Selon lui, le ministère est revenu plusieurs fois sur ses engagements, faisant fi de l’avis des premiers concernés. D’abord, il a choisi de faire cavalier seul et de mener la réforme du cahier des normes pédagogiques relatif au troisième cycle (6e et 7e années), alors qu’il était censé impliquer les étudiants.
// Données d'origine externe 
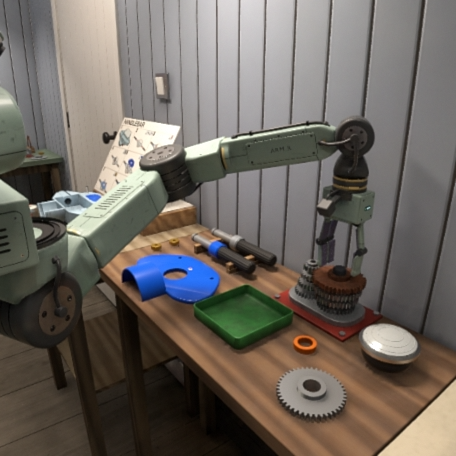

Et ce n’est pas tout, rappelle l’invité de «L’Info en Face» : «Le ministère, qui avait annoncé en 2022 ramener le cursus à 6 ans et y ajouter trois années de formation pour créer la spécialité de médecin de famille au lieu de médecin généraliste, a fini par faire marche arrière, à cause du coût élevé de cette réforme. Mais c’est la promulgation en mars 2023 du décret relatif à la suppression de la septième année de formation sans crier gare qui a consacré la rupture du dialogue».

Pour toutes ces raisons, la défiance s’est installée durablement poussant les étudiants demander à chaque fois des garanties pour le respect des engagements pris, a expliqué notre interlocuteur. C’est pourquoi d’ailleurs ils insistent pour que tout accord soit sanctionné par un PV dûment signé. Or cette exigence a été rejetée par le gouvernement, ce qui a envenimé davantage les rapports entre les deux parties, rendant encore plus difficile le retour à la table des négociations. «Il n’y a pas de bras de fer entre les étudiants et le gouvernement. Un bras de fer nécessite un rapport de force, qui n’existe pas dans ce cas. Les étudiants sont le maillon faible. Ils sont juste des gens sérieux qui cherchent à améliorer les conditions et la qualité de leur formation», a-t-il conclu.